In the high-stakes world of metro shield construction, where safety is paramount and delays can cost millions, a groundbreaking study led by Ping Liu at Lanzhou University of Technology is set to revolutionize how we identify and manage safety risks. The research, published in the Journal of Asian Architecture and Building Engineering, introduces an innovative approach that could significantly enhance safety management and decision-making processes in tunnel construction.
Metro shield construction, a critical component of urban infrastructure development, is fraught with complex safety risks. Traditionally, safety risk information has been scattered across various formats, making it difficult to share and reuse effectively.

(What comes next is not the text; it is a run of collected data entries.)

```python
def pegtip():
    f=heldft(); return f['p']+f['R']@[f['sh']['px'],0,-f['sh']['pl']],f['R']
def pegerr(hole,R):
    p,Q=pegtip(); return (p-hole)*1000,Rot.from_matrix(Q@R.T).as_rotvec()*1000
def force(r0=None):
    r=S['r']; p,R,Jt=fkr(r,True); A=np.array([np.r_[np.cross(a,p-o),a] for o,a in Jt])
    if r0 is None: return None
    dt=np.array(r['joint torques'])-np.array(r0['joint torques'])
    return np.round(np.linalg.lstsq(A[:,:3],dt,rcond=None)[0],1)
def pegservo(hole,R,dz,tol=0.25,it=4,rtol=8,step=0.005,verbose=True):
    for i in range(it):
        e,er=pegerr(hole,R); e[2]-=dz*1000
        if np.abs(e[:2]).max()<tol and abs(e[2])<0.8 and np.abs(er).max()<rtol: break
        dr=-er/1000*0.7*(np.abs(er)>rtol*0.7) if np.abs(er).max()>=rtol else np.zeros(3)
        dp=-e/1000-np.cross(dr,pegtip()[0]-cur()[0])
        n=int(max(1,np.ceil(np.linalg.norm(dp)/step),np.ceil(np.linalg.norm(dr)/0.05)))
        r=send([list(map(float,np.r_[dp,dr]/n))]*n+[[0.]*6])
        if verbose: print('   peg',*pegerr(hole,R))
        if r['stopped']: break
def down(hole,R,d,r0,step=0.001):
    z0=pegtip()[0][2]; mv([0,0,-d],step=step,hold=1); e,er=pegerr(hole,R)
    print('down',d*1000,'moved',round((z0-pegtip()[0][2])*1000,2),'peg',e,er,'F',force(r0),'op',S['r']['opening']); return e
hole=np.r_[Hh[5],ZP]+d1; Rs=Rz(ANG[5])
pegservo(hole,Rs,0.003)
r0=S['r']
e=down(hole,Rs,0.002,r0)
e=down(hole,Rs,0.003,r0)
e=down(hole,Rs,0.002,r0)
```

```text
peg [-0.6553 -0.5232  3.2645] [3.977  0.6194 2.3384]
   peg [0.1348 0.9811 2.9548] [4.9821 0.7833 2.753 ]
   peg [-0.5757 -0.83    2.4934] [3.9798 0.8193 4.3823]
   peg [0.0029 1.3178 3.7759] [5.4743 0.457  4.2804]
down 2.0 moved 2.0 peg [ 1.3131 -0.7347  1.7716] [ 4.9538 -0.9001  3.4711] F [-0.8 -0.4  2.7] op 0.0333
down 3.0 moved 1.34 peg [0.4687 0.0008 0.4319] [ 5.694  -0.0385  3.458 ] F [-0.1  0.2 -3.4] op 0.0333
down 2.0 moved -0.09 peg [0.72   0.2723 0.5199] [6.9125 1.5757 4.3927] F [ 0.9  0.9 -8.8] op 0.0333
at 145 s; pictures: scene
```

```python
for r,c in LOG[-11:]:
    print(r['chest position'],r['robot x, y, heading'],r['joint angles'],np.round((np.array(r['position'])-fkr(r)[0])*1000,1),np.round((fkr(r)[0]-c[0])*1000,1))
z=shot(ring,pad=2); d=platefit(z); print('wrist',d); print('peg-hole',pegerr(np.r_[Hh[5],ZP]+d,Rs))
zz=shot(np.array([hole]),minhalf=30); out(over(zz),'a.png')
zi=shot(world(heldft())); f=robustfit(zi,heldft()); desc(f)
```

This disjointed approach hinders the ability of construction managers to make informed decisions quickly, potentially leading to costly delays and safety incidents.
Liu’s study addresses this challenge head-on by developing a domain ontology—a structured framework that formalizes safety risk knowledge. This ontology integrates ontology and rules inference technology, allowing for semantic inference of hazards and corresponding preventive measures. “By organizing safety risk knowledge into five unified classes—projects, construction activities, precursor information, risk events, and risk prevention measures—we can create a holistic knowledge base that integrates a wide range of domain knowledge,” Liu explains.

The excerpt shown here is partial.